The BOJ decided to introduce a new framework for monetary easing called quantitative and qualitative monetary easing with yield curve control at its monetary policy meeting on 20-21 September. We expect it to implement additional easing under this new framework at its 30-31 January 2017 monetary policy meeting, when we think it will cut its policy rate from -0.1% to -0.2%.

Reasons why we expect BOJ to implement additional easing

We expect the BOJ to implement additional easing in January 2017 for the following reasons. First, the BOJ may increasingly have to deal with a further downturn in inflation expectations. We think that core-core CPI inflation will remain on a downward trajectory through 2017 H1, potentially further denting inflation expectations within the household and corporate sectors. Second, the Fed is highly likely to hike rates again in December 2016 after the US presidential election, thereby creating an environment in which additional easing is likely to induce yen depreciation. Third, implementing additional easing just before the spring wage negotiations could boost inflation expectations, with implications for wage hikes and wage negotiations. We think that the BOJ will lower only the policy rate because it will remain concerned about minimizing the side-effects of negative interest rates and inhibiting the flattening of the JGB yield curve, which we think is one of the tacit reasons why it has introduced the new policy framework.

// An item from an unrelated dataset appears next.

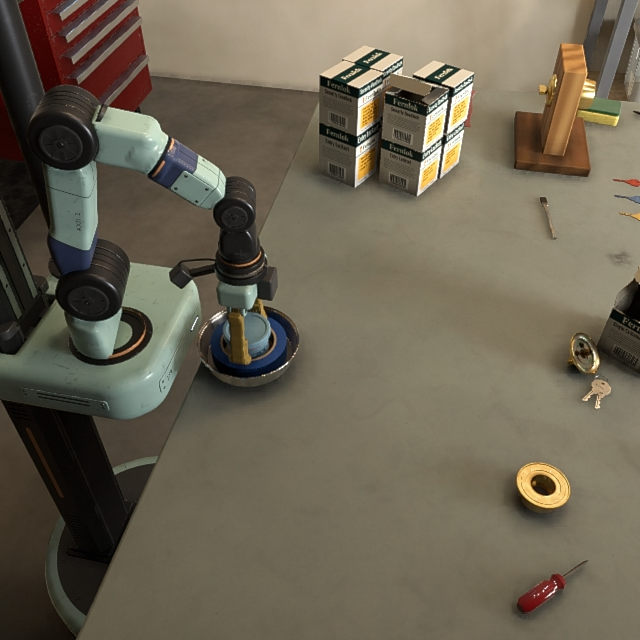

Additional easing unlikely to be that frequent

At the same time, additional easing may not be as frequent as before now that the new monetary policy framework has been introduced. The basic yield curve control concept that underpins the new framework is designed to keep the yield curve in a shape that maximizes the impact of monetary easing. Another stated motivation for moving to the new framework is to boost the flexibility and sustainability of BOJ policy, indicating that the BOJ is now paying more attention to costs and benefits and may well take a more cautious stance towards additional easing.